Content
- Introduction
- How terminals and cash registers work
- Can a terminal be used without a cash register?
- Mandatory use of cash registers/payment terminalsusinesses react to the changes?
- Is it mandatory to connect a cash register to a payment terminal from March 1, 2025?
- Can a terminal be used without a cash register in a simplified system for sole proprietors?
- What is the difference between working with cash and cards?
- Liability for violations
Customers are used to paying by card anywhere — in a store, café, or even at the market. To make this possible, businesses install payment terminals. But can you use them without a cash register? It’s not that simple: it involves legislation, tax reporting, and business risks.
At the same time, a question arises that concerns many: is it possible to work with a terminal without a cash register, and is it necessary to combine them?
How terminals and cash registers work
To understand the requirements of the law, it is first necessary to distinguish between the functions of the two devices:
- A payment terminal accepts card payments, reads data, performs authorization, and debits funds from the customer’s account.
- A regular or software cash register (cash register) fiscalizes the sale, i.e., creates a fiscal receipt that displays information about the transaction.
The terminal does not generate a fiscal receipt; it only conducts the transaction. Therefore, without a connection to a cash register, the transaction is legally considered incomplete.
Can a terminal be used without a cash register?
No, it cannot. If an entrepreneur accepts payment via a payment terminal, they must use a cash register or software cash register. This is because a payment transaction made via a payment terminal requires fiscalization.
Mandatory use of cash registers/payment terminals
There are certain exceptions when cash registers/payment terminals are not mandatory, for example, for sole proprietors in the first group of the single tax who:
- trade exclusively in villages,
- do not exceed income limits,
- do not trade remotely,
- do not sell excisable goods.
However, if such entrepreneurs use a payment terminal, they are also required to use RRO/PRRO.
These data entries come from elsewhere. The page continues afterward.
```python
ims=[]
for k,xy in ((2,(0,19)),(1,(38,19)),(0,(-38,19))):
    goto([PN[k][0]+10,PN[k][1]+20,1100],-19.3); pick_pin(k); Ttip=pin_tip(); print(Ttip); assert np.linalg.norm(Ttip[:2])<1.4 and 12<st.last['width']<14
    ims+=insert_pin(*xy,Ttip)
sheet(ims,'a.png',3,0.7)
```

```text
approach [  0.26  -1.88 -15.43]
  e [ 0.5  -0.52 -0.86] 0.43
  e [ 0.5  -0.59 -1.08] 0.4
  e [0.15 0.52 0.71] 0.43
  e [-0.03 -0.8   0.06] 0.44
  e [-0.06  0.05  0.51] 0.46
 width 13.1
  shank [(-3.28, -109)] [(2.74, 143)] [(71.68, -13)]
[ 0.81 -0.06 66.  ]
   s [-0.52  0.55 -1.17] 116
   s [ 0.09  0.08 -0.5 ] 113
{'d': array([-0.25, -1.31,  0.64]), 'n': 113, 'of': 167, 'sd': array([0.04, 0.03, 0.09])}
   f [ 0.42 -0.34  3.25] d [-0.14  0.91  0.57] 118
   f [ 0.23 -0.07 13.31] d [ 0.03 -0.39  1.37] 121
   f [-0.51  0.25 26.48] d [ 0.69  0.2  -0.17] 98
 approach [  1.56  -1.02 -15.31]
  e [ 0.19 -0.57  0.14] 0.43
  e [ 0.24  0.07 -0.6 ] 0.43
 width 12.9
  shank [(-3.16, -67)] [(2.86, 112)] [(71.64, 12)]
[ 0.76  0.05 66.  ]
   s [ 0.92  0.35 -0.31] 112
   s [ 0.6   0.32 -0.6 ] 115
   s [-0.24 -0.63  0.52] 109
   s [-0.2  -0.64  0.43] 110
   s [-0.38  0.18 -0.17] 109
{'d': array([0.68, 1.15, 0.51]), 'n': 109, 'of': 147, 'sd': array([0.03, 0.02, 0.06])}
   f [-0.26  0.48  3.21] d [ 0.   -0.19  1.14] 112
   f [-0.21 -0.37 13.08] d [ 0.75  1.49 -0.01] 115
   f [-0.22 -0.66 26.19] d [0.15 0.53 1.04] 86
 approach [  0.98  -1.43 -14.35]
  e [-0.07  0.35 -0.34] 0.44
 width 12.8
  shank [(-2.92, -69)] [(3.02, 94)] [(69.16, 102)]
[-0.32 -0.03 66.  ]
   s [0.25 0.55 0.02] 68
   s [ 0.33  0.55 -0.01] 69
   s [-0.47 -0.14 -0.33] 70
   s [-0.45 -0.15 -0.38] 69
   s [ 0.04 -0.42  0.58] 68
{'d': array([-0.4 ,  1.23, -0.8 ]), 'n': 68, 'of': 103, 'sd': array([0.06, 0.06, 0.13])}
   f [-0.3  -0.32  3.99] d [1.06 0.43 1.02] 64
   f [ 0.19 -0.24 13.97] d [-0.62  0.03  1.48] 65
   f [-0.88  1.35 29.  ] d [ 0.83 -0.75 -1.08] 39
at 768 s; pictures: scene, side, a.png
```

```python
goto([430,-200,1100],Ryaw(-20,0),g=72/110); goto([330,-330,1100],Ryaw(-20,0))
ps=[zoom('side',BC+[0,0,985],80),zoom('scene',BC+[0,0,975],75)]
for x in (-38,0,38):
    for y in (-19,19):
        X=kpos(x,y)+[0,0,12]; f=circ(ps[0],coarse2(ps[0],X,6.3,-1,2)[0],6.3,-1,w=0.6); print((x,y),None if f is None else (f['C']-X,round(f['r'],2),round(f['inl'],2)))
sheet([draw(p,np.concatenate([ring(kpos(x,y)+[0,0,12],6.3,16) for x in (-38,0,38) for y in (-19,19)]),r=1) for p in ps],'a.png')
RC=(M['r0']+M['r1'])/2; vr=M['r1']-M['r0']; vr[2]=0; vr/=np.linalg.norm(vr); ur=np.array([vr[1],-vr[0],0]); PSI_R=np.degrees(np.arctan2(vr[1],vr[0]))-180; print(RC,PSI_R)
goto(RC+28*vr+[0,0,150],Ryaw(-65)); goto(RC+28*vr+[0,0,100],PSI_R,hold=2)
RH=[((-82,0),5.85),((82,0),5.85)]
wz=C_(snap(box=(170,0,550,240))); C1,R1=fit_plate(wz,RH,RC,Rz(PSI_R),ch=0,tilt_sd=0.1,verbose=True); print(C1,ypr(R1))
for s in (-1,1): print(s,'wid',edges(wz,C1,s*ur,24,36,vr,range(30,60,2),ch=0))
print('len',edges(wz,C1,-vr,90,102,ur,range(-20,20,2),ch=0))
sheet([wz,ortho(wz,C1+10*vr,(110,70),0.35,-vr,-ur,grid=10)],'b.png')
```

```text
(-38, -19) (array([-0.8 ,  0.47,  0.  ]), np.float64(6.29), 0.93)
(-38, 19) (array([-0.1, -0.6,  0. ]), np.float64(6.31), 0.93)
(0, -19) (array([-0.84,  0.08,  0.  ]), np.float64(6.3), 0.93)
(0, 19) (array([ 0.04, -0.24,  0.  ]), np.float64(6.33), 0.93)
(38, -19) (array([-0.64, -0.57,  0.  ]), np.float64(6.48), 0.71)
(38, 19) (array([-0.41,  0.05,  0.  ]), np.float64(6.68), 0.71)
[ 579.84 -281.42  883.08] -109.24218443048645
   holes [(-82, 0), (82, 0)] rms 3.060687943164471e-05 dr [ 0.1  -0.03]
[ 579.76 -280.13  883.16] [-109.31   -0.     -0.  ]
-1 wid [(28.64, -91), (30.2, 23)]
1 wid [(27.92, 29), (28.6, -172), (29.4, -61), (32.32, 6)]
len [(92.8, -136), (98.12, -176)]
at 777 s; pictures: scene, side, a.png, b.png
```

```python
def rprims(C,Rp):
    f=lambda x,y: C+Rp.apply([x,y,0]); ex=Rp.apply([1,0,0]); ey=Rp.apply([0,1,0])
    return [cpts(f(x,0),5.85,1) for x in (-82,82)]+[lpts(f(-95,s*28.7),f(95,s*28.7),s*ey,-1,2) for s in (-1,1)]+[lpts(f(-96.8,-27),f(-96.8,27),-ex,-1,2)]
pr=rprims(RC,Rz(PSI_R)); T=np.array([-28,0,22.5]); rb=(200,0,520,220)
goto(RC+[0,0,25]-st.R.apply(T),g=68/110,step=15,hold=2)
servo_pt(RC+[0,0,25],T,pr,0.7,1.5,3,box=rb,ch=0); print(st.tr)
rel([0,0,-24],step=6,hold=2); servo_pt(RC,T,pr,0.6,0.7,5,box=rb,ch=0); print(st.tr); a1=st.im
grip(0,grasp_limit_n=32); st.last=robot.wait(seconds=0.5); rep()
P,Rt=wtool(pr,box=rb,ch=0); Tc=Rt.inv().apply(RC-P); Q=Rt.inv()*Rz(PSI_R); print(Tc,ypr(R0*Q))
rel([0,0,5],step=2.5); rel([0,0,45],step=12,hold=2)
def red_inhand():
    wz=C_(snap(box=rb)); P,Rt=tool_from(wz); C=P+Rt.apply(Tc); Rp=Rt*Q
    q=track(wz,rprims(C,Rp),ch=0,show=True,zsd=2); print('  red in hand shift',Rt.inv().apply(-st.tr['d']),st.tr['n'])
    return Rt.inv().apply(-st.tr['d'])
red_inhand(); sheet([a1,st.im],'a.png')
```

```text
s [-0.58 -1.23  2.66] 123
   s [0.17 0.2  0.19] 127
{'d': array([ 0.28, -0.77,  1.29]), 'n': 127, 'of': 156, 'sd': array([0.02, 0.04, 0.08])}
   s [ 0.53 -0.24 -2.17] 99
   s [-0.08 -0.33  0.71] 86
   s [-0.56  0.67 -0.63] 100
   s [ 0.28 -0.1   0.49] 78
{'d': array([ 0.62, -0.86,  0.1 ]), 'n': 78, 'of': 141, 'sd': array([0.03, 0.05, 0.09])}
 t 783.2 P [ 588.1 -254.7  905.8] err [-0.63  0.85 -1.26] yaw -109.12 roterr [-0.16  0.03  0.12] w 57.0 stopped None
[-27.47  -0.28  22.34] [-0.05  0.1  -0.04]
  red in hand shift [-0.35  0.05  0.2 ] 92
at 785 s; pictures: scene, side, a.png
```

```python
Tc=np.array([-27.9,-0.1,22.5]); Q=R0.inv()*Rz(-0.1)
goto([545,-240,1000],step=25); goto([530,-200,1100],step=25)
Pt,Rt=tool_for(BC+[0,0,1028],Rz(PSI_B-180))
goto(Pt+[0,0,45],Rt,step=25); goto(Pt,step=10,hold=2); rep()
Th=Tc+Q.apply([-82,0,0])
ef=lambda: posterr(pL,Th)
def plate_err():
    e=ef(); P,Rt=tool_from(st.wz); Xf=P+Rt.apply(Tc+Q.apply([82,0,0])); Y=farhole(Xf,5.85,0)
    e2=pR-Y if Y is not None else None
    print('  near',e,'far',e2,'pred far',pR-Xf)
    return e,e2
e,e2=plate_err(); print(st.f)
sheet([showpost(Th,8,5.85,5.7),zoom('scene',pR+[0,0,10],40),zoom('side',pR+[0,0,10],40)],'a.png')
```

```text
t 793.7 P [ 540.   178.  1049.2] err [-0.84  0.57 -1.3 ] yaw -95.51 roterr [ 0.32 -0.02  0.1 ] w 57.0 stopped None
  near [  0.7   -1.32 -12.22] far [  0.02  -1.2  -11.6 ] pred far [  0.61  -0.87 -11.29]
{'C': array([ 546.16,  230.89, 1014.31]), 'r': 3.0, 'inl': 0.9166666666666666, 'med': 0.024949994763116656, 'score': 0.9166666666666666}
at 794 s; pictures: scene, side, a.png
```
Is it mandatory to connect a cash register to a payment terminal from March 1, 2025?
No, there is no such obligation. Current legislation does not require connecting or combining a cash register (CR or PR) with a POS terminal.
The changes made by Order of the Ministry of Finance No. 601 of November 22, 2024, to Regulation No. 13 also did not introduce such a rule.
On the contrary, the updated rules allow for a clear distinction between the concepts of which terminal is considered “connected” to the RRO and which is considered “combined.” This is important because previously, vague wording led to many disputes during inspections.
The legislation introduced two important terms related to payment terminals:
- A connected terminal is a separate device or program that interacts with each other through data exchange.
- A combined terminal is a single device or program that performs both functions simultaneously.
In addition, paragraph 4 of Section II of Regulation No. 13 stipulates that fiscal and expenditure receipts (lines 12–17) must contain information about payments made using a payment card through a terminal that is connected or combined with a cash register/payment terminal.
The tax service also confirms that the law does not establish a requirement to connect cash registers/payment terminals to POS terminals.
Can a terminal be used without a cash register in a simplified system for sole proprietors?
This question most often arises for sole proprietors on a single tax. Indeed, the law allows certain categories of sole proprietors to operate without a cash register under certain conditions (for example, a small amount of income or specific types of activities). But if an entrepreneur installs a terminal, card payments are still treated as settlement transactions.
Therefore, even sole proprietors under the simplified taxation system must use a cash register or cash register software when accepting card payments.
What is the difference between working with cash and cards?
At first glance, it seems that cash is more difficult to control, and non-cash transactions are already visible at the bank. But the law makes no distinction: both cash and card payments are settlement transactions that must go through a cash register. The bank only transfers funds, but does not perform fiscalization.
Liability for violations
Businesses face fines not only when a fiscal receipt is completely missing. Any deviation from the established rules for conducting settlement transactions is considered a violation. The tax authorities check not only the fact of issuing a receipt, but also its correctness and authenticity.
The most common situations that may result in penalties are:
- payment without a registered cash register or payment terminal, regardless of whether it is cash or card;
- errors in the amount indicated on the receipt;
- absence or inaccuracy of mandatory details (date, time, fiscal number, name of the product, etc.);
- failure to issue a receipt to the buyer, both in printed and electronic form.
The first violation may result in a fine of 100% of the transaction amount, and a repeat violation may result in a fine of 150% or more. This makes experiments with “savings” on cash registers unprofitable.
Using a payment terminal without a cash register is not a “loophole” in the law, but a violation that can result in significant fines for the business. The terminal and the cash register perform different functions: one conducts the transaction, the other fiscalizes the payment. Therefore, they do not replace each other, but complement each other.